Die Tour de France mag aufgrund der jüngsten Dopingskandale ein unglücklich gewähltes Vorbild für die Tour de Ski sein. Was aber die Taktik betrifft, sind die Ähnlichkeiten frappierend. So hatte Jens Filbrich nach Angerers Sturz in der Spitzengruppe ein taktisches Problem bekommen. Er wollte das Tempo hoch halten, um in der Gesamtwertung den Abstand zu den Sprintspezialisten zu vergrößern. „Ich wollte aber auch nicht zu schnell laufen, damit Tobias Angerer wieder herankommen kann“, sagte Filbrich. Das Ergebnis war ein verhaltenes Sprinttempo.
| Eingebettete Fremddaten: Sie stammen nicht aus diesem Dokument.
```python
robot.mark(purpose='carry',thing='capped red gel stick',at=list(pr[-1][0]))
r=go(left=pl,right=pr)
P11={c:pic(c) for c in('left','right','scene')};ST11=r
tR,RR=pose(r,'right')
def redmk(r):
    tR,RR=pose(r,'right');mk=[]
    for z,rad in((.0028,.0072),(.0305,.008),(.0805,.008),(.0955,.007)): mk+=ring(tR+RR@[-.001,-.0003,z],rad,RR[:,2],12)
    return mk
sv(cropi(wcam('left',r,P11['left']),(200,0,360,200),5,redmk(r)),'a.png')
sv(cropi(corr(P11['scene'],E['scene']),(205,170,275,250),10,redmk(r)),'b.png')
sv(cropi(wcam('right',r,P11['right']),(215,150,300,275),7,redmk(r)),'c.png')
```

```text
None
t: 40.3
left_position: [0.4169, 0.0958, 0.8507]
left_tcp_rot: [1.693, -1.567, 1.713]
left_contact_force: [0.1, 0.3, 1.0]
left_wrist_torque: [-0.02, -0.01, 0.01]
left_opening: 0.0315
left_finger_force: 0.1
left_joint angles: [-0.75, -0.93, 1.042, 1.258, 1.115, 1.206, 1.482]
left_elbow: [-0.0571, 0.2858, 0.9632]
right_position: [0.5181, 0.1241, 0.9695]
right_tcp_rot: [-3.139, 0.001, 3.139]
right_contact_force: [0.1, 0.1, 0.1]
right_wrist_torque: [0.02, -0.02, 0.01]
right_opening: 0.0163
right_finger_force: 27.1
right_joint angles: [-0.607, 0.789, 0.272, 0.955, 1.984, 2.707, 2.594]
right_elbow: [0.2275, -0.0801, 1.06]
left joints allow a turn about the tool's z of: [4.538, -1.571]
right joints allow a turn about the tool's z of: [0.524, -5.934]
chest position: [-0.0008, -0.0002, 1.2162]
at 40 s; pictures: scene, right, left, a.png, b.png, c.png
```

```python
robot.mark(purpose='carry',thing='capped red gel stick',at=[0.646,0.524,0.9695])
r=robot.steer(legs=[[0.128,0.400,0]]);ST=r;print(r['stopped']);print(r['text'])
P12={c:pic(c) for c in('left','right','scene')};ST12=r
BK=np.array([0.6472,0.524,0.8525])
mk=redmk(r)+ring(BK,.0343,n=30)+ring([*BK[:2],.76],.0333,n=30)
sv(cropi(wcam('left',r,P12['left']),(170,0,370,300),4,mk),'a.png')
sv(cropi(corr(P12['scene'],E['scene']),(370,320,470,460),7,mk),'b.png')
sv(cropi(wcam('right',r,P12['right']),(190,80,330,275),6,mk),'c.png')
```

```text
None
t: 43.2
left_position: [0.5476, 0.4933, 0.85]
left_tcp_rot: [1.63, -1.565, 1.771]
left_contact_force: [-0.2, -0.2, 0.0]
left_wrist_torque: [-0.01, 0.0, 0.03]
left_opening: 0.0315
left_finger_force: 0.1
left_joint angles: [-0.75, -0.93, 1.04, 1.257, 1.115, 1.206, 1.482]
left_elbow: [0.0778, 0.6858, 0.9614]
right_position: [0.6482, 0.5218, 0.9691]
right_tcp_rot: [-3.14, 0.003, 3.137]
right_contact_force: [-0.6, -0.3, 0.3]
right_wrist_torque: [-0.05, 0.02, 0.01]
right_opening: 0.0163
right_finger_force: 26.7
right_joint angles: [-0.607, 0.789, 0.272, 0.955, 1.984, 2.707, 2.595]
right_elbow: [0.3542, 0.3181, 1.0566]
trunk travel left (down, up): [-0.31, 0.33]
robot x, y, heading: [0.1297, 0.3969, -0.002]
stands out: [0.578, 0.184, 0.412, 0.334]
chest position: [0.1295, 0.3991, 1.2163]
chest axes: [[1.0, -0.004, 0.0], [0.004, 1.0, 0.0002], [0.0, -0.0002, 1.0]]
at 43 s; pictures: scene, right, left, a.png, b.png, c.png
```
Wie bei der Tour de France geht auch die Tour de Ski heute mit der nächsten Etappe weiter – in Oberstdorf. Die Rennen (10.30 Uhr, live in Eurosport und ZDF) über 10 Kilometer (Frauen) und 15 Kilometer (Männer) im klassischen Stil dürften das Feld noch weiter ausdifferenzieren. Angerer hat seine Taktik für heute bereits gewählt: „Angriff“, sagt er, „vielleicht kann ja einer von uns dreien das große Ziel verwirklichen und liegt am Ende der Tour ganz vorne.“ Würde er auch warten, wenn Teichmann stürzt? „Auf alle Fälle“, sagt Tobias Angerer. Das allerdings wäre ein Unterschied zur Tour de France. Dort wartet ein Teamkapitän normalerweise nicht auf einen gestürzten Helfer.